There is no way a written law can prevent such a thing.  It can only set the punishment and even then it is almost impossible to judge in terms of intentions because there was no thinking involved.  This is the kind of murder that -- like that between Cain and Abel -- was based on emotion and loss of control.  (Maybe they were drunk!)  The Issksiniip Project, by providing ways to kick addiction and deal with strong emotion, can address this sort of crime.  Cops hate mindless brawling because they are likely to be hurt or killed when trying to intervene and because when it gets to the cool logic of the court, there’s really no way to apply principles of justice.

But this sort of situation provides a cover, like King David using war to get rid of Bathsheba’s husband.  Illegals from south of the border who have Indian genes don’t stand out on the reservation.  Legal immigrants are often exceptionally family-loving and hard-working, but there is a small fraction of illegals who engage in drug distribution, child and woman trafficking, gambling crime, and other behavior that laws are meant to prevent.  Today there are about 8,000 enrolled Blackfeet on the reservation.  They do not all know each other and may have relationships with people whose motives are shady.   This is the third category,  which is violent organized crime: cold-blooded, calculated, and obscured by the constant whirlwind of gangs, drinking, drugs, and family abuse.


The FBI would love to be able to come sort through people’s lives to discover and extradite national criminals.  Replacing trust with force has become the pattern since Wounded Knee (actually from the beginning of white/Indian relationships or neither Wounded Knee 1or 2 would have happened), no one from the outside can occasionally visit the rez expecting to understand what goes on.  When I say “outside,” I mean outside the rez boundary, but the FBI keeps withdrawing farther and farther.  They are an urban organization.  Even in Valier I rarely know what’s happening a few miles away across the line.  Court testimony is unreliable, partly because of threats against witnesses and partly because of family loyalties.  Blackfeet naturally try to protect their own.

There has been a movement among the police that originated in cities, notably New York City.  The idea is that if the police crack down on trivial disorder -- trash, broken windows, derelict cars -- that the larger crimes of murder and violence will diminish.  This seems to be true and is beginning to be put into practice in Browning where the old buildings that shelter addicts are coming down. (So now where do they go?)  One can eliminate predators by destroying their habitat, but sometimes that also destroys the innocent.  And the result may be very profitable to people who don’t seem to be criminals at all, just merchants and developers.  (Always follow the money.)

The Great Falls Tribune pointed out to me that I could get death certificates that list the final decision about death for anyone: $10 fee from county and state records.   It would cost several hundred dollars to get certificates for everyone on my short list.  Now they have stopped publishing obits that weren’t paid for and didn’t originate with the families.  For instance, no obituary appeared in that paper for Joyce Clarke Turvey, despite her connection to an historically significant family and her contribution to the Glacier National Park complex.  (It was in the Cut Bank based newspapers.)  Her death was natural -- she was in her eighties.  But not telling her story is a loss of history to a larger community than the rez.  The impulse to secrecy and avoiding trouble is a strong one, but dangerous in a democracy because it reinforces our rising suspicions about what’s going on.

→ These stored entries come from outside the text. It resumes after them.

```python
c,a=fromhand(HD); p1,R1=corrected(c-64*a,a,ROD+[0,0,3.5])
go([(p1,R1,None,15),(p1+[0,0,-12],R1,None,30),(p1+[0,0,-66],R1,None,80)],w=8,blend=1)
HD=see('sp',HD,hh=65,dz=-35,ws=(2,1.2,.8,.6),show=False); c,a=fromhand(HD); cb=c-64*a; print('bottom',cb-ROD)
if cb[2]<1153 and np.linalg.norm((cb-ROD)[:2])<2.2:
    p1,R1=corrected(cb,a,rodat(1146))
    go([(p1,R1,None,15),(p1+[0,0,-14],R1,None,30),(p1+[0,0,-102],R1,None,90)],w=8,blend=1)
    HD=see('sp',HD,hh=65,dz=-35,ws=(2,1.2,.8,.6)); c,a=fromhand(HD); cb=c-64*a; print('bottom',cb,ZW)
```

So, three sources of crime:  1)  The bookkeeping crimes of embezzlement and theft that are encouraged by huge blocks of money arriving without anyone following up to inspect its use because the rez is just too scary and far away.  2) The often lethal damage of drug and alcohol fueled rage and trauma.  3)  Criminals taking advantage of the confusion of behavior and the inability of the law to deal with it.

Maybe someone is looking for an excuse to close down the rez.